Die »junge Dame« beschäftigte sich eifrig mit den auf dem Kaminsims aufgereihten Familienfotos. Obgleich sie mir den Rücken zugewandt hatte, erkannte ich sie sogleich an ihrem nachdenklichen Kopfschütteln und an der Tatsache, daß sie in ein Notizbuch hineinkritzelte.
»Junge Dame, sagten Sie, Wilkins?« entfuhr es mir unüberhörbar.
Sie kreischte auf und wirbelte zu mir herum. Es handelte sich in der Tat um Miss Minton, die in ihrem adretten dunkelblauen Schneiderkostüm mit gestreifter Bluse überaus elegant wirkte. Ein Strohhut thronte auf ihrem Kopf.
Taktvoll zog sich Wilkins zurück, und Miss Minton bewies, daß sie alles andere als eine Dame war. Statt einer Begrüßungs- oder Entschuldigungsfloskel stürmte sie auf mich zu und fuchtelte mit ihrem Notizbuch vor meiner Nase herum. »Sie müssen mir zuhören, Mrs.
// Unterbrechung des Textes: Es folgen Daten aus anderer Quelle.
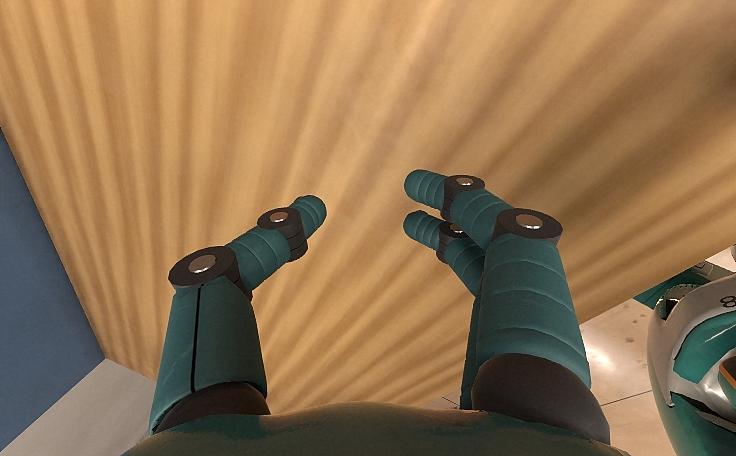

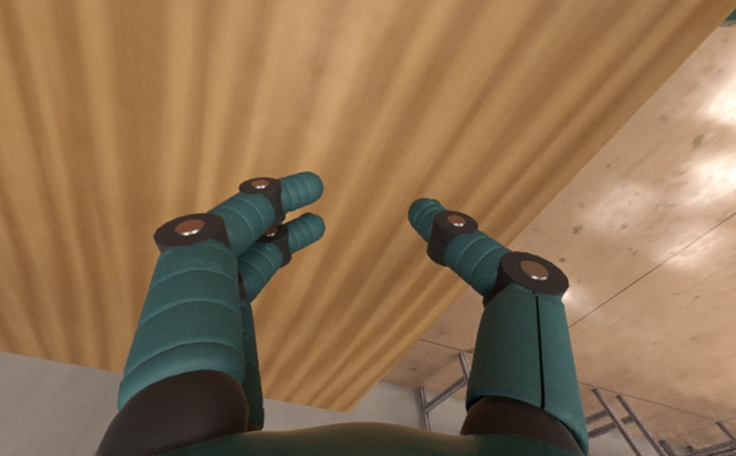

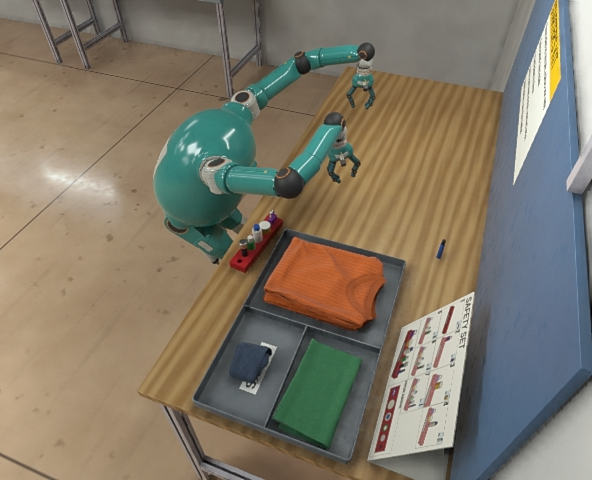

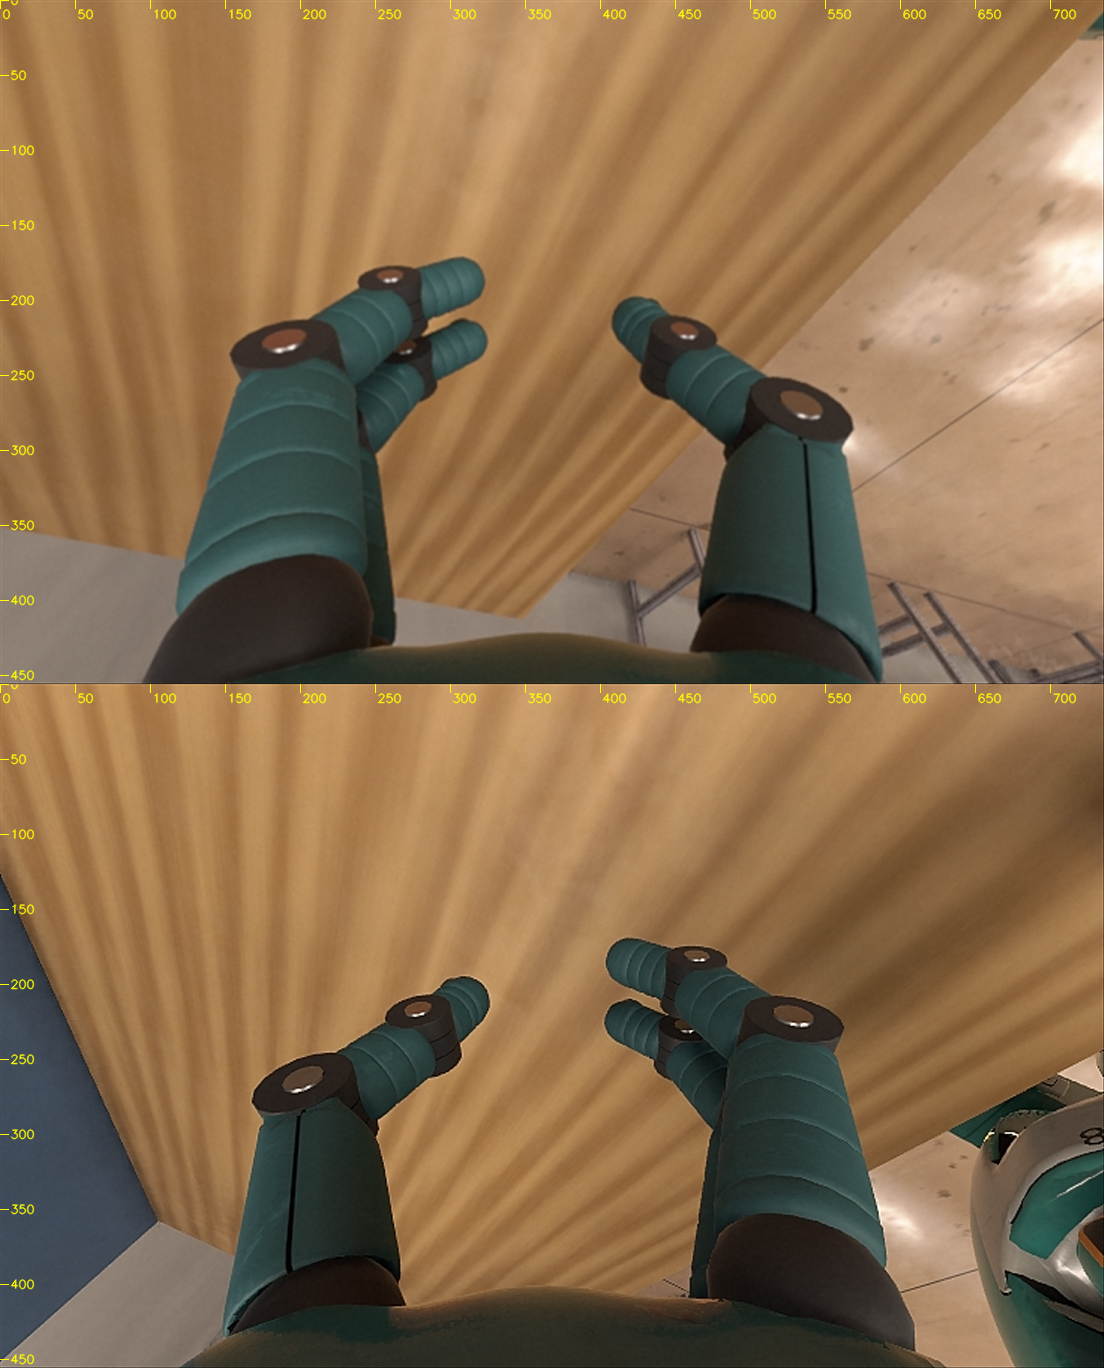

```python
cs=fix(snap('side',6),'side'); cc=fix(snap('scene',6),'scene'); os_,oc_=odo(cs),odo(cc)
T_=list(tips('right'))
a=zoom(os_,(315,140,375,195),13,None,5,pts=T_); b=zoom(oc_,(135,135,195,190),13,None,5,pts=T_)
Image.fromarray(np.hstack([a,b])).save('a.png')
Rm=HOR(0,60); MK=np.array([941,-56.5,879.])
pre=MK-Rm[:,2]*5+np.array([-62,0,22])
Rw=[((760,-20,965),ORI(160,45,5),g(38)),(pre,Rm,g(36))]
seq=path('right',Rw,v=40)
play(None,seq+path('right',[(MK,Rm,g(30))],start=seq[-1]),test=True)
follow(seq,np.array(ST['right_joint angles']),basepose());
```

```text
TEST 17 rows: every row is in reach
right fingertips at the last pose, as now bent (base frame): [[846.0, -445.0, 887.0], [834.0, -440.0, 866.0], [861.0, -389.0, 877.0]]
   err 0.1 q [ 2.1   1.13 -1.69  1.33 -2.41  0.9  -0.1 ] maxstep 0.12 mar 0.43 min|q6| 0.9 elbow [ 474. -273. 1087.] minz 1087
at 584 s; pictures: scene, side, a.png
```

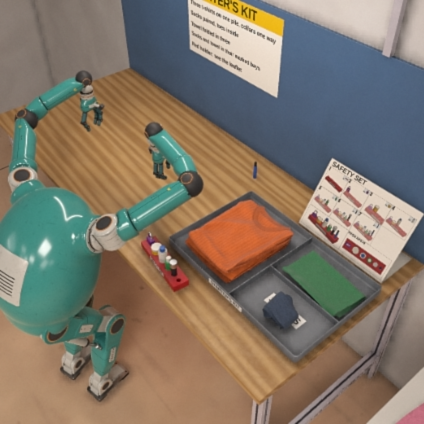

Emerson, das müssen Sie in der Tat!«
Ich baute mich vor ihr auf. »ICH muß, Miss Minton? Sie scheinen nicht zu wissen, mit wem Sie es zu tun haben!«
»Oh, natürlich weiß ich das – aber selbstverständlich! Warum wäre ich sonst zu Ihnen gekommen? Verzeihen Sie, Mrs. Emerson, ich weiß, daß ich mich ungebührlich verhalte, aber mir bleibt keine Zeit für Höflichkeiten, nein, in der Tat nicht. Ich habe am Bahnhof den einzigen Einspänner gemietet, trotzdem darf ich seinen teuflischen Erfindungsreichtum nicht unterschätzen, er wird mit Sicherheit schon bald ein anderes Transportmittel finden, und dann folgt –« Ihre Ausführungen endeten mit einem weiteren kurzen Aufschrei oder Kreischen, als explosionsartiges Klopfen und lautes Rufen durch das Haus schallten, was selbst durch die geschlossene Salontür drang.